OC Warehouse, Manufacturing Holds Its Own, Shows Some Cracking Signs

By DANIEL D. WILLIAMS

Orange County’s industrial market,manufacturing, distribution and warehouse space,has dodged the ax that crashed hard on office and flex-tech buildings. At least so far.

For the most part, OC’s industrial sector held up in 2001 as distributors and manufacturers grabbed hard-to-find warehouses, plants and other buildings. So for in 2002, you could call it the Goldilocks sector of OC real estate,not too hot, not too cold.

Here’s how industrial developer Rob Guthrie, a principle with Laguna Hills-based Guthrie Development, put it: “I’m thankful I’m not an office developer and jealous I’m not a homebuilder.”

But while the industrial sector is better off than other real estate segments, it’s showing some signs of cracking.

“There was a constant deal flow during the first three quarters, then during the fourth quarter, we saw a 15% decrease in the number of deals,” said Tim Good, a broker with the Orange County office of Charles Dunn Co. “Cap rates and the prices per square foot remained about par overall, and we saw a 13% decrease in dollar volume in OC from 2000.”

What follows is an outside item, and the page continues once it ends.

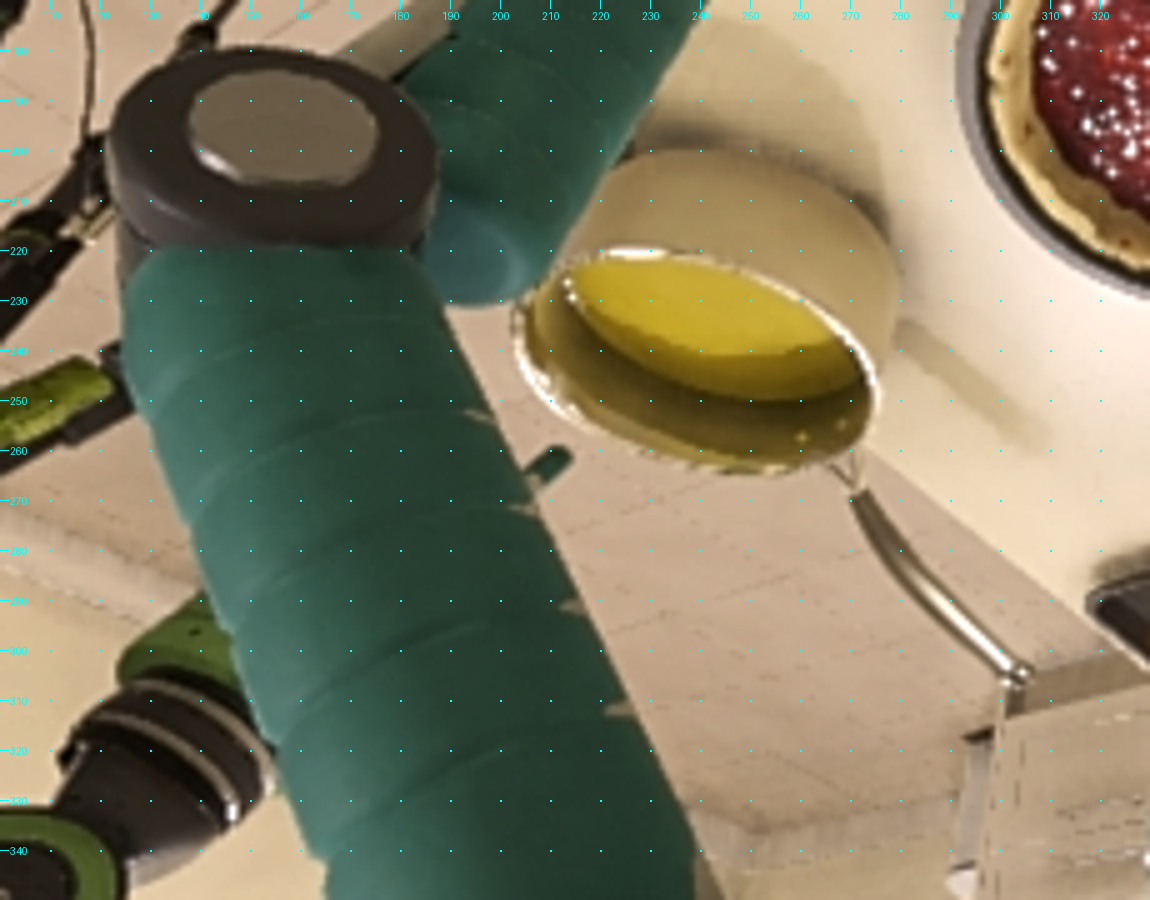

After nearly a decade aggressive expansion, the national recession and Sept. 11 have put a damper on OC’s industrial sector. It’s not doom and gloom, local real estate sources say, but there is reason for concern out there.

OC’s big industrial spaces,100,000 square feet and up,have taken the biggest hits.

“There’s a noticeable slowdown in absorption for bigger space in Orange County,” said Bryan Bentrott, vice president of Newport Beach-based Master Development Corp., which is building the Skylab Corporate Center in Huntington Beach and an industrial project in Ontario. “Tenants and users in the larger sizes are generally corporate driven needs, not niche entrepreneurs.”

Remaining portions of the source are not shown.